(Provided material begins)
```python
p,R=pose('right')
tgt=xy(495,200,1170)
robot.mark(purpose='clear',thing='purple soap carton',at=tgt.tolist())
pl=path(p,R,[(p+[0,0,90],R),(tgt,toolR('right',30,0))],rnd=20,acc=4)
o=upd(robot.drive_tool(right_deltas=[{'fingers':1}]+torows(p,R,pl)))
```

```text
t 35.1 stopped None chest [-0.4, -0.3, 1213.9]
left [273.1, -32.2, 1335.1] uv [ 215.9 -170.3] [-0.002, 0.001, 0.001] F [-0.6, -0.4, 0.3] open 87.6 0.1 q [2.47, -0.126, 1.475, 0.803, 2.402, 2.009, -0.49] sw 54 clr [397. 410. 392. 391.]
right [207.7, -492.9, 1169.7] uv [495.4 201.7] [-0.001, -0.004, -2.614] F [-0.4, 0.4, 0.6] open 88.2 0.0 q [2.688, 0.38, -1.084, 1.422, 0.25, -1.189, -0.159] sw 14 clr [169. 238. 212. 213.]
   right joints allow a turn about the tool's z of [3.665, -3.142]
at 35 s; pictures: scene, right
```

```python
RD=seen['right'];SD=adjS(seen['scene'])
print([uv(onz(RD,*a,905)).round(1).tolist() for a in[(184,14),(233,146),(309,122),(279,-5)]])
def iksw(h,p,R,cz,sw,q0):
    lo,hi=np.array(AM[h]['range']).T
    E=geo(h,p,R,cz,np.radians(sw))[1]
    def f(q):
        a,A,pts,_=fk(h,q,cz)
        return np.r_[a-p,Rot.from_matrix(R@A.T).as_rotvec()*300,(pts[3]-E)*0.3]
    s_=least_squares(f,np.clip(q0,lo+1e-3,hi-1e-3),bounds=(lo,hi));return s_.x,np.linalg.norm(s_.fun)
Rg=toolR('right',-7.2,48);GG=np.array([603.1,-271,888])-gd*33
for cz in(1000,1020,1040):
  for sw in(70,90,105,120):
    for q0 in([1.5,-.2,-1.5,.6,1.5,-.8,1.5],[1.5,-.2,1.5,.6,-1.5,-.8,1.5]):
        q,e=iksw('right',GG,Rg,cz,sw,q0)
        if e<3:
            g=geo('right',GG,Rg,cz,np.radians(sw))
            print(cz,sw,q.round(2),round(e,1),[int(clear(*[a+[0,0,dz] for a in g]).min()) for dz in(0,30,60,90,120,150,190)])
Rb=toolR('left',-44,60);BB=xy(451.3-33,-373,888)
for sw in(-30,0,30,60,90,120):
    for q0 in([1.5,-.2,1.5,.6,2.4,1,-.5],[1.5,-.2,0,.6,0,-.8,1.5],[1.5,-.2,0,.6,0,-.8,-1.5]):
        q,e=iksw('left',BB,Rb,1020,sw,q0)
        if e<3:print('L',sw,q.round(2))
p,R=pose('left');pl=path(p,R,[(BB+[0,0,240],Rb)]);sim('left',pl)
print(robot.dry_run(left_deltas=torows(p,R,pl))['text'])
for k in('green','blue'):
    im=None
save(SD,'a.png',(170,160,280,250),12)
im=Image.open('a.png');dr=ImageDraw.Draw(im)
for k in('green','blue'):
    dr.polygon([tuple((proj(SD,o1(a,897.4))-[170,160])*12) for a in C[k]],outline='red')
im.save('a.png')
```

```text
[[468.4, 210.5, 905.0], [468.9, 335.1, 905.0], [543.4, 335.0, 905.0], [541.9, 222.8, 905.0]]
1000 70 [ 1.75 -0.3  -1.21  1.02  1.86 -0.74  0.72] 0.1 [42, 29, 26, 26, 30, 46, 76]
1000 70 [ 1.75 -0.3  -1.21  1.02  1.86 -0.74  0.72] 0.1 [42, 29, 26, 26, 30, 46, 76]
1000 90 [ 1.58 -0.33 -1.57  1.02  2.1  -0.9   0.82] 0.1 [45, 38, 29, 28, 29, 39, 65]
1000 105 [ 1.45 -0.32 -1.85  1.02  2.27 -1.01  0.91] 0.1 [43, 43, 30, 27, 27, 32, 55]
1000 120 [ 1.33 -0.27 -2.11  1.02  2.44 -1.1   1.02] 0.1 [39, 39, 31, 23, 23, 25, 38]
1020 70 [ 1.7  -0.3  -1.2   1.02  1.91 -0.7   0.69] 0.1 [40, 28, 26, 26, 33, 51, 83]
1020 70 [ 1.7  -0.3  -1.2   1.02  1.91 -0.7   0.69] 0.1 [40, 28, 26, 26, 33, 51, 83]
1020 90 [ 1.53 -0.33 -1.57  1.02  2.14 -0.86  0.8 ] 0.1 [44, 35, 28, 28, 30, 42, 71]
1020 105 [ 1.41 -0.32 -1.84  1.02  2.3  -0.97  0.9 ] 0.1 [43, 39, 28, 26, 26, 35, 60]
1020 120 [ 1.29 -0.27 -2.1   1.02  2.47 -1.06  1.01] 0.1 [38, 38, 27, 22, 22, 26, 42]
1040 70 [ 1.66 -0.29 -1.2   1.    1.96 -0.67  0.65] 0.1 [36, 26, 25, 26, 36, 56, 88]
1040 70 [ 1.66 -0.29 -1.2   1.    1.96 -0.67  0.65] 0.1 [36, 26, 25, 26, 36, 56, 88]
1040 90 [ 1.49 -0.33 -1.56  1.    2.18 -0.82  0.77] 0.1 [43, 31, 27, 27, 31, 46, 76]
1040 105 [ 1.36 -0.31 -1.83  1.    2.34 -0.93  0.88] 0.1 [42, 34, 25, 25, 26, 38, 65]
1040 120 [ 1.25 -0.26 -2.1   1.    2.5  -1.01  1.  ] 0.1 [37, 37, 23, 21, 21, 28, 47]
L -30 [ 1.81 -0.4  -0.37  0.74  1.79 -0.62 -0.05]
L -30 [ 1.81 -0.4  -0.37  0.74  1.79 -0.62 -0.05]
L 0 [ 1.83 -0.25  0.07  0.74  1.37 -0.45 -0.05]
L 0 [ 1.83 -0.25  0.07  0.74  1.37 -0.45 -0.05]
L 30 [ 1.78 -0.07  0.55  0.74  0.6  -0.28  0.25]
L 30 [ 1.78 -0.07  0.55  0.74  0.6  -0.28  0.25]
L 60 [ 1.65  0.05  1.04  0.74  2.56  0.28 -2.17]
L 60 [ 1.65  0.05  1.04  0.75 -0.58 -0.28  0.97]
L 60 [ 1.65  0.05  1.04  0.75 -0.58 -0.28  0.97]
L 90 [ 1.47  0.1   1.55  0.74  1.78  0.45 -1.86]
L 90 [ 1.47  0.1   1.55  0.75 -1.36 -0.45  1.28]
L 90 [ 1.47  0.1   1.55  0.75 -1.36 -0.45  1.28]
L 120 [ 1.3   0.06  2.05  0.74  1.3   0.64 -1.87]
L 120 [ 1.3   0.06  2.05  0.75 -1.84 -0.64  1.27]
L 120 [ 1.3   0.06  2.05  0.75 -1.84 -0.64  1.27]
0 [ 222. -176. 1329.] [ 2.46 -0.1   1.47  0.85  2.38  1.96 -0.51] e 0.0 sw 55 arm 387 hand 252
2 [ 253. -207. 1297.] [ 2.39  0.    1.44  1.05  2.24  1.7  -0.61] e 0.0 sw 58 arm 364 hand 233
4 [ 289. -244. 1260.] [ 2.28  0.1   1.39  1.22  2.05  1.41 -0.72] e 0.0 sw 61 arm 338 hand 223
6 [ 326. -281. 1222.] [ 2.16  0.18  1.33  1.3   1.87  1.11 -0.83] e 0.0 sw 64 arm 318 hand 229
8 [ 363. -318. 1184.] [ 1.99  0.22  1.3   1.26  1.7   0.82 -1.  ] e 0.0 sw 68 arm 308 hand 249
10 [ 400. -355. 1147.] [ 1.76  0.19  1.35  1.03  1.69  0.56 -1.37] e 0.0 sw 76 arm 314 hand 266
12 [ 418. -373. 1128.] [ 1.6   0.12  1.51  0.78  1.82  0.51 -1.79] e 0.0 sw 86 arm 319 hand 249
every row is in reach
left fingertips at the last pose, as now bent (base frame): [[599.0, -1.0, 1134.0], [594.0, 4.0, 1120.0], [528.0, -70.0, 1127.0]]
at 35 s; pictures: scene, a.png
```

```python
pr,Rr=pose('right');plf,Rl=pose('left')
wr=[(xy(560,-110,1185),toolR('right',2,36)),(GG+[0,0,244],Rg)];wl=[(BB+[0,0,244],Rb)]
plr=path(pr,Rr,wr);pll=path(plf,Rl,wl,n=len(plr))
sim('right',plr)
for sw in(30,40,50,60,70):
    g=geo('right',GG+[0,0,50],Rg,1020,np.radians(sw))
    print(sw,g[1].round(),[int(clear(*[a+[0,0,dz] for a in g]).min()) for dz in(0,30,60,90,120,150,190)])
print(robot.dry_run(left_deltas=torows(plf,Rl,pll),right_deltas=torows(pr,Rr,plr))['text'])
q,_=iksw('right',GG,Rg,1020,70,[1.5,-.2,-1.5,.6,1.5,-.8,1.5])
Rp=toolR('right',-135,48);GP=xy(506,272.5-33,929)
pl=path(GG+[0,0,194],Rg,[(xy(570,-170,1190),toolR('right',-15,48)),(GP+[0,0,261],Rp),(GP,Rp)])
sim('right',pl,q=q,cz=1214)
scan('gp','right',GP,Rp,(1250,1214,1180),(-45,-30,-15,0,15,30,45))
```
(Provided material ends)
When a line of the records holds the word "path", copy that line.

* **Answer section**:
pl=path(p,R,[(p+[0,0,90],R),(tgt,toolR('right',30,0))],rnd=20,acc=4)
p,R=pose('left');pl=path(p,R,[(BB+[0,0,240],Rb)]);sim('left',pl)
plr=path(pr,Rr,wr);pll=path(plf,Rl,wl,n=len(plr))
pl=path(GG+[0,0,194],Rg,[(xy(570,-170,1190),toolR('right',-15,48)),(GP+[0,0,261],Rp),(GP,Rp)])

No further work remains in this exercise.